I began by looking at the quantitative data to spot obvious pain points, then used qualitative feedback to add context.
Task 1 was somewhat difficult, with users highlighting the confusing map tool, inconsistent information, unclear value proposition, poor information hierarchy, and overwhelming text blocks, together resulting in friction in the search flow and high bounce rates.
Task 2 was difficult and time-consuming, highlighting issues like being forced to remember information, a generic booking form, lack of system feedback, unvalidated inputs, and no confirmation after submission, leading to frustration and loss of trust.
Task 3 uncovered usability issues, including broken mobile layouts, inconsistent listings, duplicate entries, misleading filters, and disruptive ads, reducing trust and decision-making ease.
Referring back to the high-level usability issues from the heuristic analysis, I categorised and summarised these redesign opportunities which then guided my ideation:
Update homepage messaging and navigation to reflect value proposition clearly
Unify how users explore Tirol by streamlining area search tools
Ensure all areas are consistently named, visible and searchable
Use consistent visual patterns throughout the site
Ensure every listing includes comprehensive details (facilities, pricing, availability)
Make content digestible and avoid large text blocks
Optimise the mobile responsiveness
Eliminate dead-ends or empty listings and provide feedback with results don't exist
Enhance clarity, guidance and feedback in the booking form
After distilling these design opportunities from the usability test, I created low-fi sketches, then mid-fi wireframes of the core user journey from homepage → area overview → accommodation listing → booking. I ideated different ways to implement the improvements, and conducted a competitor analysis before finalising my solution for both desktop and mobile.
I created a style guide and responsive component library to ensure consistency and accessibility obeying WCAG AA (4.5:1 text, 3:1 UI elements):
I used red as primary to align with Austria’s national colours, and evoke excitement, while careful to avoid visual overload. Secondary blues and greens evoke calmness, reliability and nature. State colours were chosen carefully to maintain semantic clarity while distinct from brand colours.
I applied Dela Gothic One for display text to add a bold, adventurous outdoor vibe, paired with Montserrat for headings and body for readability and friendly, open, landscape-like letterforms. Font sizes and line heights comply with Material Design 3 standards.

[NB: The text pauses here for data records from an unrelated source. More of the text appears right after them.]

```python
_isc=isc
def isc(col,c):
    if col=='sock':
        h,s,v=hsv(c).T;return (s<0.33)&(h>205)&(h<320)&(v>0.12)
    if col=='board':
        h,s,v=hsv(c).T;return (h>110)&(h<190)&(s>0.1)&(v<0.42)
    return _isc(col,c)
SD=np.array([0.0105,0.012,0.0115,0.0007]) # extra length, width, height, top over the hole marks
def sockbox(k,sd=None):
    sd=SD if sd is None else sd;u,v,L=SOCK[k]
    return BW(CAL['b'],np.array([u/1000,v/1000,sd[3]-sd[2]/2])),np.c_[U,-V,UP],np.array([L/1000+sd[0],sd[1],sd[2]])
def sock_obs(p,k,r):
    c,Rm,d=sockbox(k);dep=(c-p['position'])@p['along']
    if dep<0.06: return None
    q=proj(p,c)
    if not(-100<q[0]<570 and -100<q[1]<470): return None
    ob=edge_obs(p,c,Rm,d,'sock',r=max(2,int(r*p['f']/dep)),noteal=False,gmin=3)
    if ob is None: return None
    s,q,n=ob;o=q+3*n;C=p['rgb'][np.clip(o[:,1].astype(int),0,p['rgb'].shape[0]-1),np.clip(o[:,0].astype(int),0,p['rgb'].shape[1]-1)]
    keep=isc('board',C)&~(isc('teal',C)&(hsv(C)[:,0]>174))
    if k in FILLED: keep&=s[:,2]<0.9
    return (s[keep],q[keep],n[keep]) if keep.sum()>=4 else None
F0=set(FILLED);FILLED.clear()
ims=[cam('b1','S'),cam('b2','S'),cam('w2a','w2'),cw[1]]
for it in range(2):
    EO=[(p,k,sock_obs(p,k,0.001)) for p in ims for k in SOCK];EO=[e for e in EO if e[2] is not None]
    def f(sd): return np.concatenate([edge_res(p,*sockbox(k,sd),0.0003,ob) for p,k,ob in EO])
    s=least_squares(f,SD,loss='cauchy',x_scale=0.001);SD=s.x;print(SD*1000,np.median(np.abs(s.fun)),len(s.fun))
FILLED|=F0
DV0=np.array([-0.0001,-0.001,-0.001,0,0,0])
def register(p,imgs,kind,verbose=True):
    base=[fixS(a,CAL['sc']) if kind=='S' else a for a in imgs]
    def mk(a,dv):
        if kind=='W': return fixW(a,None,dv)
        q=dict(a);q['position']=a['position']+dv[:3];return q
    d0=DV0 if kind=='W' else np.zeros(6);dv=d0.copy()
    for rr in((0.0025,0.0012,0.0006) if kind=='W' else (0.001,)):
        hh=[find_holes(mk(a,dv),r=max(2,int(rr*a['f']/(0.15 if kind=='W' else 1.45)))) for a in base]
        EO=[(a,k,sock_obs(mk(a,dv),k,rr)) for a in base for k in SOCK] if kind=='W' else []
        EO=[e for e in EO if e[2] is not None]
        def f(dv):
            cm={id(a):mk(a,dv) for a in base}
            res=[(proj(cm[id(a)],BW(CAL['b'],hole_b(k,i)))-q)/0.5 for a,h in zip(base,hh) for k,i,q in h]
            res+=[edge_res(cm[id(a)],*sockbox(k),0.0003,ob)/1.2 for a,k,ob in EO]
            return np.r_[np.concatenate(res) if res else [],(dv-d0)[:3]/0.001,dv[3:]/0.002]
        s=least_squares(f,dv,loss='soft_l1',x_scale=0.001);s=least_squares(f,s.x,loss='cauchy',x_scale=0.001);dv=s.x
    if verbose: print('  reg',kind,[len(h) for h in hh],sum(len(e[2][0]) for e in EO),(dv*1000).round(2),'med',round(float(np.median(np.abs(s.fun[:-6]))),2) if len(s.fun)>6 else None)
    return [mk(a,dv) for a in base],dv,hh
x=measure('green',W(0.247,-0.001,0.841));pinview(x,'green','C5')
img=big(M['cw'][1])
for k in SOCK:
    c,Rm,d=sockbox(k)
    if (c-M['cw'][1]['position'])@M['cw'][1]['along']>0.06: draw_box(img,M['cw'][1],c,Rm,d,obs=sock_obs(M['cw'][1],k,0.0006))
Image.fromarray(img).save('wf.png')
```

I established a cohesive icon system with sizing guidelines, ensuring a minimum 24px for accessibility and clickability.
I defined component rules for buttons, text fields, and selectors (default, hover, selected, disabled), using variants and appearance properties to maintain consistency. Padding and sizing rules are based on font size for scalability and responsiveness.
I incorporated overlays, subtle animations, and interactive feedback to guide users without being intrusive, improving usability and navigation.
My proposal for optimising the Tourismus Tirol tackles key user pain points through clearer navigation, mobile-friendly layouts, and consistent, digestible content. It streamlines browsing and booking while providing helpful feedback. This aims to not only build trust and reduce user effort, but also reduce bounce, and boost satisfaction and turnover for Tourismus Tirol. This case study shows how a thoughtful user-centred approach can transform a product to better benefit both user and business.
Given more time, I would conduct another round of usability testing with the interactive high-fidelity prototype, to validate design changes and assess the functional experience as a whole. Despite this, this project has honed my skills in UX strategy, building repsonsive WCAG-compliant design systems, while also refining my ability to balance business goals with user needs.